Entrevista:O Estado inteligente

quarta-feira, julho 24, 2013

Incenso e mirra - DORA KRAMER


O Estado de S.Paulo - 24/07

Quando esteve a primeira vez no Brasil, em 1980, João Paulo II falou das injustiças sociais, mas fez gesto de significado político importante para a época, último governo da era militar: esteve com trabalhadores no estádio do Morumbi e depois recebeu um grupo de sindicalistas, entre eles Luiz Inácio da Silva - o metalúrgico que liderava o renascimento do movimento sindical - e a viúva de Santo Dias, morto durante a greve do ano anterior no ABC.

Não politizou na fala e sim no ato de apoio aos que confrontavam a ditadura. Naquele contexto foi entendido como um mensageiro do respeito aos valores democráticos.

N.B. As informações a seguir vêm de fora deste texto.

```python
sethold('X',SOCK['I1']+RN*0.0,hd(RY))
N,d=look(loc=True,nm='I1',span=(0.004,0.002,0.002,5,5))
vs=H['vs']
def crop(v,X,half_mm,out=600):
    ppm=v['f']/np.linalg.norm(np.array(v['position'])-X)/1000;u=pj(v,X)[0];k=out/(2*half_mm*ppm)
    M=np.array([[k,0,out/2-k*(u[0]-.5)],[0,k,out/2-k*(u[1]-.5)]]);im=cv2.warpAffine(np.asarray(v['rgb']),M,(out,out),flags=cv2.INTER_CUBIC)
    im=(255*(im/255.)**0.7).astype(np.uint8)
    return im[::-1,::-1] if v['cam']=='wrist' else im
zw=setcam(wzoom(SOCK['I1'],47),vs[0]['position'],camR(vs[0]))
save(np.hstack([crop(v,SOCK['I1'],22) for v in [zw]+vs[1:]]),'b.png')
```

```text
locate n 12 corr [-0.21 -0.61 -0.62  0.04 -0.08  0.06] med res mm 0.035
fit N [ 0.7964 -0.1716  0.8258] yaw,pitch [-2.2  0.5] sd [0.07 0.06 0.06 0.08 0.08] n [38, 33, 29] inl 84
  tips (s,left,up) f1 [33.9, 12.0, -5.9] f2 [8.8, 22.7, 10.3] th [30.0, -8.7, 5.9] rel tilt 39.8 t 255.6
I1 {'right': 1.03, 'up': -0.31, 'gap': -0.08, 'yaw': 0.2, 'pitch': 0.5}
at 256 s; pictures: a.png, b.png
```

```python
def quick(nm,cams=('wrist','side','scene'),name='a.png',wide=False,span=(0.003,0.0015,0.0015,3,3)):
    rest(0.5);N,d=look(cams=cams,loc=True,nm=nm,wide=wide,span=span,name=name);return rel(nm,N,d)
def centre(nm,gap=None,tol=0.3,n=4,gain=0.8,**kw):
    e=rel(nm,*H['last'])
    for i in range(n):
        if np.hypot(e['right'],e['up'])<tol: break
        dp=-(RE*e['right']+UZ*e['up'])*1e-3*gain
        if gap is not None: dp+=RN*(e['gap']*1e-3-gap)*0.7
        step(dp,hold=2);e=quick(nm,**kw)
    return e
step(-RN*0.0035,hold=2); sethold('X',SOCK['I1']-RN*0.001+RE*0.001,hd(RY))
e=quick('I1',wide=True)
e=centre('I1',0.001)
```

Agora vem o papa Francisco com a atitude correta no momento certo, em seu exemplo de despojamento, pregando na prática o resgate de princípios de conduta a serem adotados na aproximação entre líderes e liderados.

A autoridade, parece dizer ele em cada gesto, prescinde de pompa para atrair apreço e respeito. Ao contrário, quanto mais próximo estiver o representante - no caso dele, do Vaticano e da Igreja Católica, mais apreço receberá do representado.

O contraste das imagens de Francisco carregando sua maleta no embarque em Roma, fechando a porta do carro que o levou da Base Aérea do Galeão à Catedral Metropolitana, optando por acomodações sem luxo na residência da Arquidiocese do Rio, evidenciam o mau gosto e o caráter ofensivo da regalia e ostentação tão caras (estrito e lato sensos) a nossas excelências.

A diferença entre a estreiteza e a amplitude esteve marcada nos discursos do papa e da presidente da República no Palácio Guanabara. Francisco, o pastor, foi modesto: "Aprendi que para ter acesso ao povo brasileiro é preciso ingressar pelo portal de seu imenso coração. Por isso, permitam-me que eu possa bater delicadamente a essa porta. Peço licença para entrar e transcorrer essa semana com vocês. Não tenho ouro nem prata, mas trago o que de mais precioso me foi dado: Jesus Cristo". Falou de amor e fraternidade.

Dilma, a governante, foi soberba e inoportuna ao tentar absorver para si e seus aliados políticos (não era hora nem lugar de exaltar o "trabalho" de prefeito e governador) a boa atmosfera da visita papal, com um pronunciamento de exaltação aos feitos do governo federal aos quais buscou também associar ações da Igreja. Defendeu de novo a tese de que os protestos decorrem dos "avanços dos últimos dez anos". Falou de pretensão e egoísmo ao desconhecer esforços anteriores.

Uma falha cuja responsabilidade não está esclarecida deixou o papa por longos e aflitivos minutos cercado pela multidão no trajeto do aeroporto à catedral, mas produziu um episódio simbólico de que a convivência com o povo não necessariamente é perigosa.

Depende da qualidade do lastro que sustenta a relação. Francisco nada teme, não obstante seja dever do Estado brasileiro garantir-lhe a segurança sabendo compatibilizar o estilo dele ao manejo das circunstâncias de risco.

O destemor da proximidade já não se pode dizer que seja característica de nossas autoridades e figuras proeminentes da política, que não podem hoje dar um passo sem a proteção do protocolo ou do privilégio sem se arriscar a levar o troco (pelo descaso) na forma de desaforo.

Retrovisor. O PT brinca com fogo em suas escaramuças com Dilma Rousseff. Descontadas as diferenças entre personagens, em 2002 o PSDB interpretou que a perda de capital político do então presidente Fernando Henrique Cardoso não aconselhava a uma defesa contundente de seu governo na campanha eleitoral. O partido baixou a guarda, abriu espaço para o discurso da "herança maldita" e agora, que tenta resgatar o legado, sofre de déficit de credibilidade para dar o dito pelo não dito.